If you do like a project, however, especially one that’ll make you better, happier, and likely to live longer — marriage is good for men — then resolve to do something for yourself and your future. Just that initiative alone is attractive (and it’ll pay off in plenty of ways, in this life and the next).
YouTube is your best friend (but not best man)
Some of us have dads, uncles or concerned mentors to teach us to, say, tie a tie. For everyone else, there’s the online. I’m not actually joking. There are so many resources available nowadays thanks to YouTube, plus podcasts, Substacks like this one, and beyond, myriad platforms, videos, tutorials and talks that help men master life’s tasks.
But—
People over platforms
Learn how to ask real people, habibi.
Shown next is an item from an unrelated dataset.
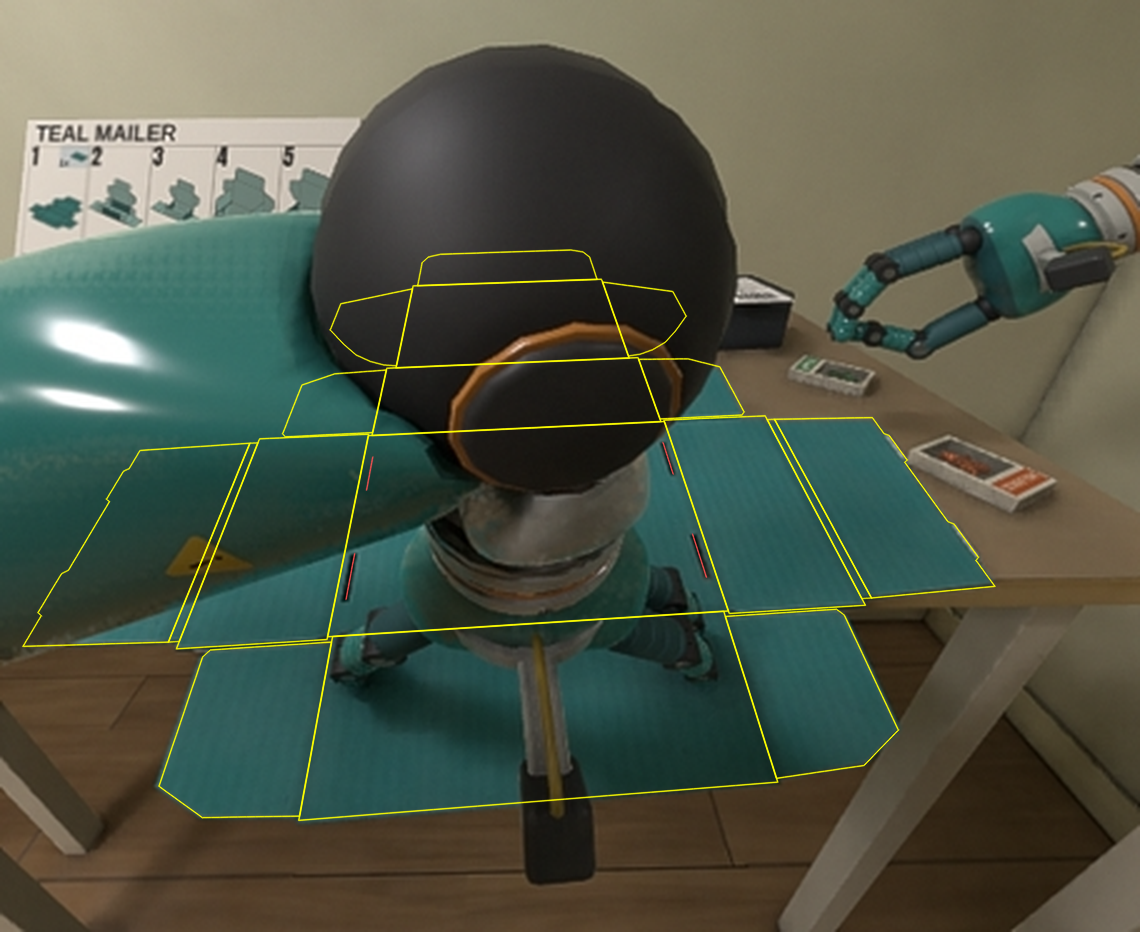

You’ll hardly ever regret it. If you want to dress more professionally, and carry yourself more competently, then look around at who appears the way you want to. Remember, this should be a balance between learning from others and being true to who you are, where you are, and what’s best for you.
Notice, for example, whose clothes impress you — and follow up. If you like how someone dresses, just ask them where they shop. It’s genuinely not that difficult. Most people appreciate the compliment—“I like your tie” rarely goes over badly. If that’s too hard, just go into a store. Joseph A. Bank. Macy’s. Dillard’s. Whatever, I don’t care.
Okay I’m lying—I really like Joseph A. Bank, most of all because the guys who work there take their time and offer free, honest, smart advice.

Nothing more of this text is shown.